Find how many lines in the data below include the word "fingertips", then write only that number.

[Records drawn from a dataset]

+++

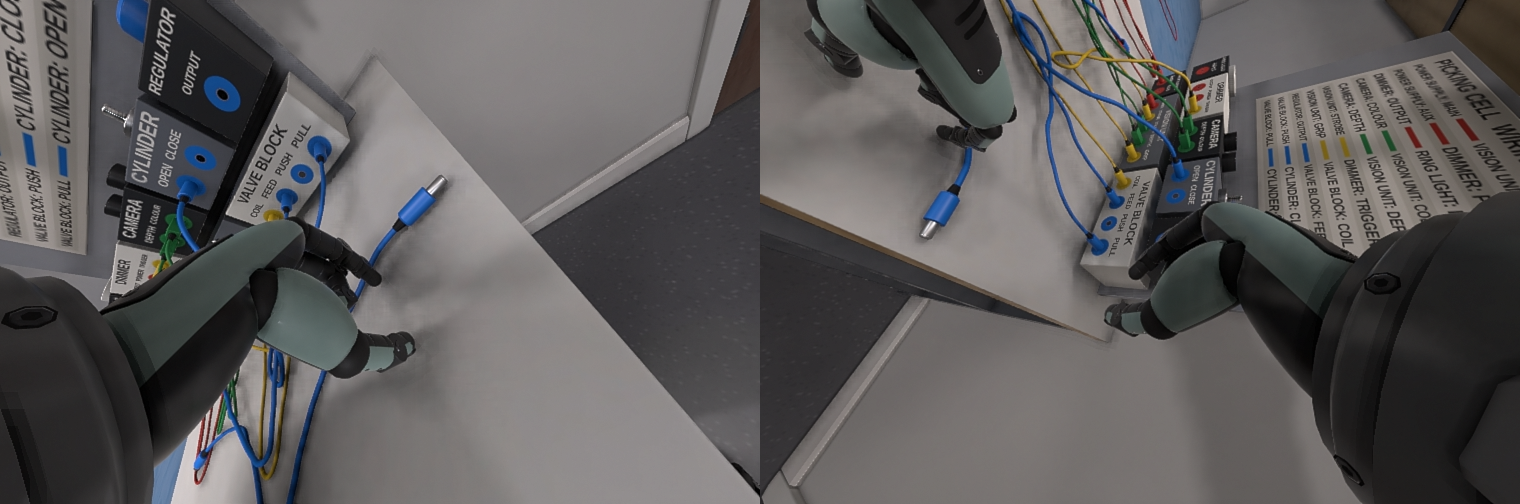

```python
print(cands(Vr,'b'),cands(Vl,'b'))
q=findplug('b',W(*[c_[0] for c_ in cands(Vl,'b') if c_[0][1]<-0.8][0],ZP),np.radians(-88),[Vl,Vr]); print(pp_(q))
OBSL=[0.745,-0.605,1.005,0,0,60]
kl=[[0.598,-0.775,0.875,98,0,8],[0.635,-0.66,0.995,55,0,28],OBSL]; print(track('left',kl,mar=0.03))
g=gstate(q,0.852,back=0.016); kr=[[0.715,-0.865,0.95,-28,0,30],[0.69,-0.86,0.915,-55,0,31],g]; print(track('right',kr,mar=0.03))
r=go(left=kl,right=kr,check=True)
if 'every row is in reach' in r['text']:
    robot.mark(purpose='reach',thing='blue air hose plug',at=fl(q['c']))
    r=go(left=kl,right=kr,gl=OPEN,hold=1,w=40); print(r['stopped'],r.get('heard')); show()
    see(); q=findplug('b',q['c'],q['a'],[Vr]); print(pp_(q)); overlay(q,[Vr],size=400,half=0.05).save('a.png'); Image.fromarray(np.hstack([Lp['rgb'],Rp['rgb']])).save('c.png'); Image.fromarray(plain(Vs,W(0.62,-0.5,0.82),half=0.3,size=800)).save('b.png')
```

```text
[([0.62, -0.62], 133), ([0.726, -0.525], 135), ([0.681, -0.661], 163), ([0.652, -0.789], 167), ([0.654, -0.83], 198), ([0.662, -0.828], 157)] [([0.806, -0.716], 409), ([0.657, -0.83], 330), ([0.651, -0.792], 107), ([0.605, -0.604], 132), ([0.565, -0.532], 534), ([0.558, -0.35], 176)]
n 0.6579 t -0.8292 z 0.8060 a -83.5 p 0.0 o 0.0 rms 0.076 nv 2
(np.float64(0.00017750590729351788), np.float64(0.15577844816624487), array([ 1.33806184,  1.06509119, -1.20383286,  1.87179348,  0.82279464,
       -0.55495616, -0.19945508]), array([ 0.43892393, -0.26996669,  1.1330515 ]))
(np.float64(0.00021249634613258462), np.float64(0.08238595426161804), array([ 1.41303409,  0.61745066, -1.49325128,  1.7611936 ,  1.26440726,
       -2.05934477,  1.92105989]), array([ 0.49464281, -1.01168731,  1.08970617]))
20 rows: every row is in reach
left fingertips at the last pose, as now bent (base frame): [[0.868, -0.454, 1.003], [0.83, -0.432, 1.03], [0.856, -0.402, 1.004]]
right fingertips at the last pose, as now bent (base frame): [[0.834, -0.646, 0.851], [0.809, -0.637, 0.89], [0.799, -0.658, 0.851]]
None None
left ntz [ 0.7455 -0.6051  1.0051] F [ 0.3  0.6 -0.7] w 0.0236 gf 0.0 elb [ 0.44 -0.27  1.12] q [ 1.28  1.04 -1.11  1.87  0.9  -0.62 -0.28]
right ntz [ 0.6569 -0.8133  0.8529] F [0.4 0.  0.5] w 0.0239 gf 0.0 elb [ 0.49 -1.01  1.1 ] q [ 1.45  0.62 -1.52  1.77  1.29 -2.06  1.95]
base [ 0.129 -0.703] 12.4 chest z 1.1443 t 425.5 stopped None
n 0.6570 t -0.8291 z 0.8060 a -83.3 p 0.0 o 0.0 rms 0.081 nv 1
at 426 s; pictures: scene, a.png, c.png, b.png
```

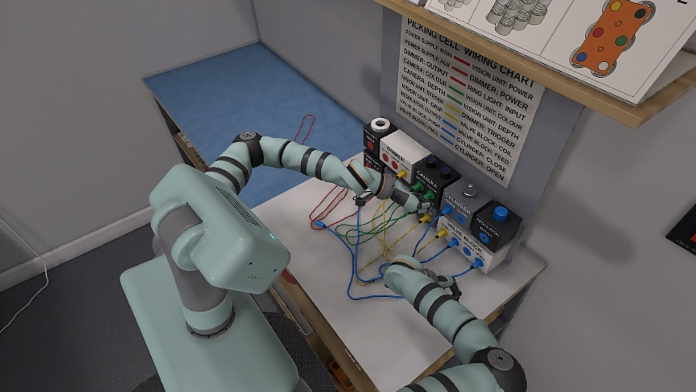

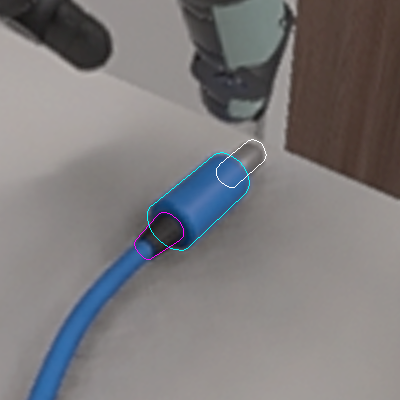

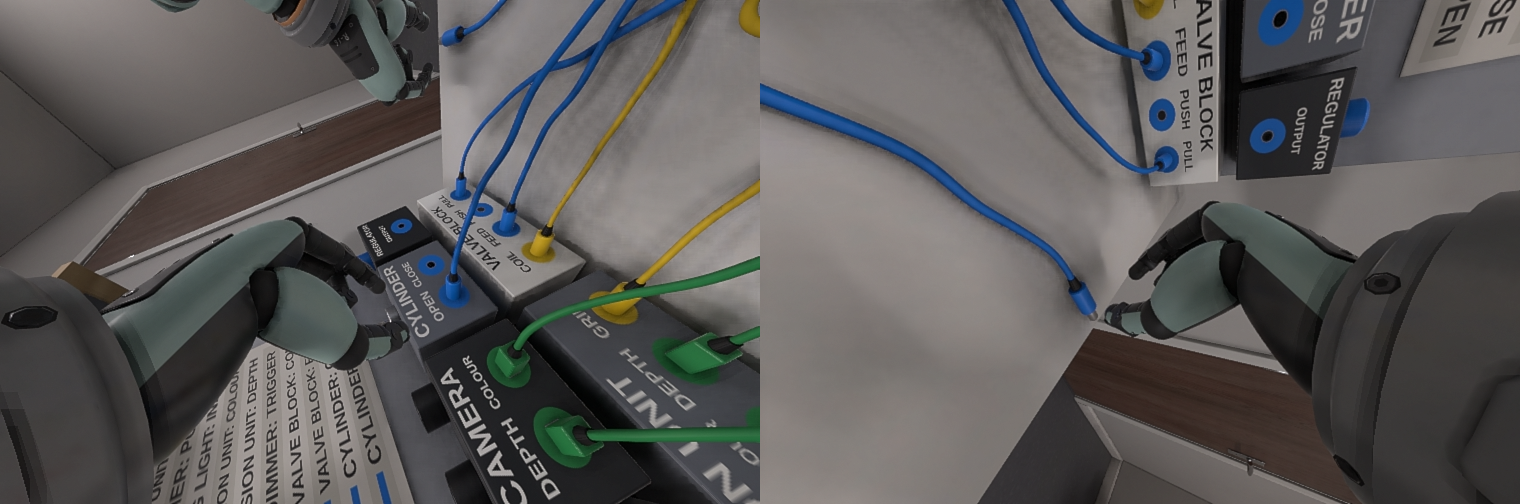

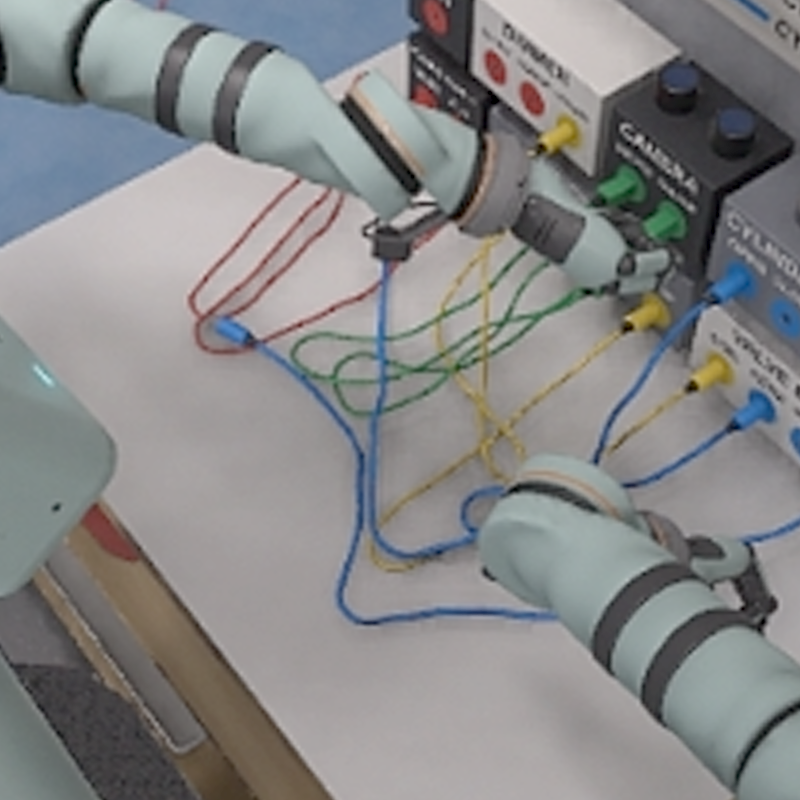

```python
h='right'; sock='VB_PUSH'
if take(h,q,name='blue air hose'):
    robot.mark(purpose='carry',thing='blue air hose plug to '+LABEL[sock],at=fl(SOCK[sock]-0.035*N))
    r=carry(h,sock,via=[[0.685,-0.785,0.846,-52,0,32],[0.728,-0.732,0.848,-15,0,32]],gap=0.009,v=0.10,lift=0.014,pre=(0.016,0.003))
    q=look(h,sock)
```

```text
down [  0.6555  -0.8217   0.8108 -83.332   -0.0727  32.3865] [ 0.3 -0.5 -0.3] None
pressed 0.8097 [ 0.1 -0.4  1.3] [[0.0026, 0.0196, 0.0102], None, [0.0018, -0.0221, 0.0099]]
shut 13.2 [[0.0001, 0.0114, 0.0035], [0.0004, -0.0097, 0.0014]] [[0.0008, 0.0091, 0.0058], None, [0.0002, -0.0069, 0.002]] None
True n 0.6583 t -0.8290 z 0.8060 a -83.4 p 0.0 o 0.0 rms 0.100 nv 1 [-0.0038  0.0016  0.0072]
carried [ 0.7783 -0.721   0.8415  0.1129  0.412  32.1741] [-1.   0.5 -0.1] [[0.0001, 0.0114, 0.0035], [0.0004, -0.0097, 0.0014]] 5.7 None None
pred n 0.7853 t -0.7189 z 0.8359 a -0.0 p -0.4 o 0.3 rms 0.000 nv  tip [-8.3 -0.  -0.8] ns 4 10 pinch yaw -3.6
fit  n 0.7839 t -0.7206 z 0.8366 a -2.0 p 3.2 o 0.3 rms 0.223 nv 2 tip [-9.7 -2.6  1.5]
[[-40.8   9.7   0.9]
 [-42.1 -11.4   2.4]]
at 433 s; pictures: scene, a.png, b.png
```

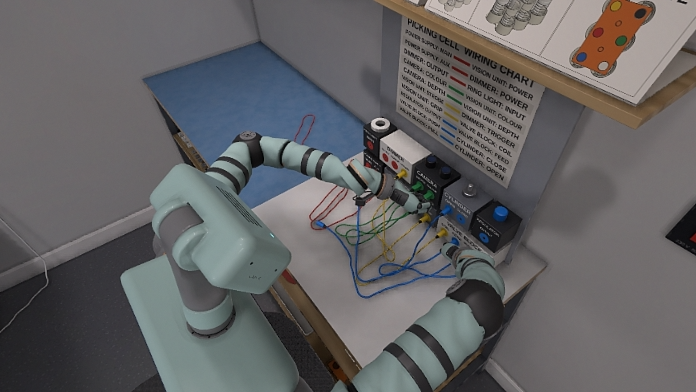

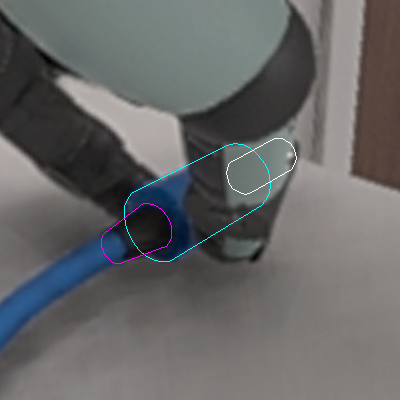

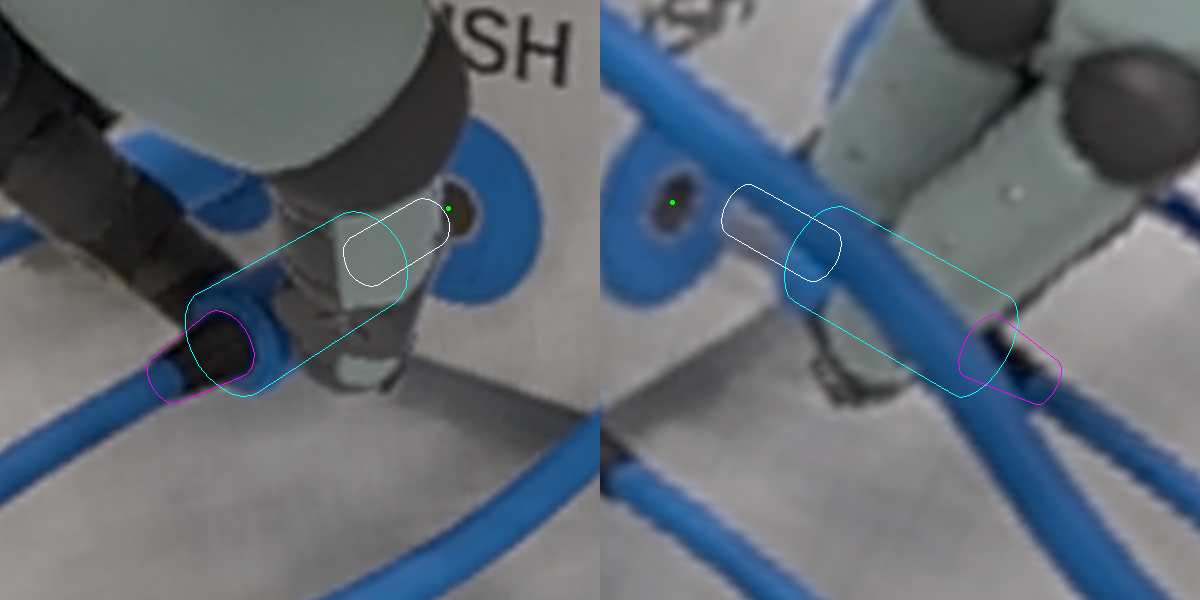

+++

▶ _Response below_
2